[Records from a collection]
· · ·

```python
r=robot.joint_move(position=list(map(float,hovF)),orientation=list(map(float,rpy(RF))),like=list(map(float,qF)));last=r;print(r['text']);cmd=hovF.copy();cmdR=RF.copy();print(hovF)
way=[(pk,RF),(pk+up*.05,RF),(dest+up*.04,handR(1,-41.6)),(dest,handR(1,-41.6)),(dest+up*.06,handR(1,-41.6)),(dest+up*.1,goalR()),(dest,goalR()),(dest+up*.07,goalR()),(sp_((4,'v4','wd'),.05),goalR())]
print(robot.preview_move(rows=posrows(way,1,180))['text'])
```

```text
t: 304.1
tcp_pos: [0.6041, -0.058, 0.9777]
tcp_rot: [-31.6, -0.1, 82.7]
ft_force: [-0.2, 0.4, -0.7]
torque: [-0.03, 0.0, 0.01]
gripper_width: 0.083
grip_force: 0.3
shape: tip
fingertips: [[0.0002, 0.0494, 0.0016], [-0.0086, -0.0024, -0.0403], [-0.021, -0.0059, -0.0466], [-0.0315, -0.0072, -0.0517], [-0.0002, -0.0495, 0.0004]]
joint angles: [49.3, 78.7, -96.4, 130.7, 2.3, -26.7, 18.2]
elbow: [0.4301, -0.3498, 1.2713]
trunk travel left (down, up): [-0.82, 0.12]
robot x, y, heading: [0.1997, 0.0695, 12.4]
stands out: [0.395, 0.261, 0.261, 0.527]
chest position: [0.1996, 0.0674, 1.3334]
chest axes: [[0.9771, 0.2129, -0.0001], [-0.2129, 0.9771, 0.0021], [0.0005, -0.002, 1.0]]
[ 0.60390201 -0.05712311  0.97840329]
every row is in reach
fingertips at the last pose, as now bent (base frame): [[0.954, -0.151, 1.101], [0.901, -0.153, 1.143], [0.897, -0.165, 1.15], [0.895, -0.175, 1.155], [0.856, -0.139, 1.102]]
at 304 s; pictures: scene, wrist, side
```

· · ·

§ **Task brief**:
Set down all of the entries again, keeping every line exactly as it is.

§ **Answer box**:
```python
r=robot.joint_move(position=list(map(float,hovF)),orientation=list(map(float,rpy(RF))),like=list(map(float,qF)));last=r;print(r['text']);cmd=hovF.copy();cmdR=RF.copy();print(hovF)
way=[(pk,RF),(pk+up*.05,RF),(dest+up*.04,handR(1,-41.6)),(dest,handR(1,-41.6)),(dest+up*.06,handR(1,-41.6)),(dest+up*.1,goalR()),(dest,goalR()),(dest+up*.07,goalR()),(sp_((4,'v4','wd'),.05),goalR())]
print(robot.preview_move(rows=posrows(way,1,180))['text'])
```

```text
t: 304.1
tcp_pos: [0.6041, -0.058, 0.9777]
tcp_rot: [-31.6, -0.1, 82.7]
ft_force: [-0.2, 0.4, -0.7]
torque: [-0.03, 0.0, 0.01]
gripper_width: 0.083
grip_force: 0.3
shape: tip
fingertips: [[0.0002, 0.0494, 0.0016], [-0.0086, -0.0024, -0.0403], [-0.021, -0.0059, -0.0466], [-0.0315, -0.0072, -0.0517], [-0.0002, -0.0495, 0.0004]]
joint angles: [49.3, 78.7, -96.4, 130.7, 2.3, -26.7, 18.2]
elbow: [0.4301, -0.3498, 1.2713]
trunk travel left (down, up): [-0.82, 0.12]
robot x, y, heading: [0.1997, 0.0695, 12.4]
stands out: [0.395, 0.261, 0.261, 0.527]
chest position: [0.1996, 0.0674, 1.3334]
chest axes: [[0.9771, 0.2129, -0.0001], [-0.2129, 0.9771, 0.0021], [0.0005, -0.002, 1.0]]
[ 0.60390201 -0.05712311  0.97840329]
every row is in reach
fingertips at the last pose, as now bent (base frame): [[0.954, -0.151, 1.101], [0.901, -0.153, 1.143], [0.897, -0.165, 1.15], [0.895, -0.175, 1.155], [0.856, -0.139, 1.102]]
at 304 s; pictures: scene, wrist, side
```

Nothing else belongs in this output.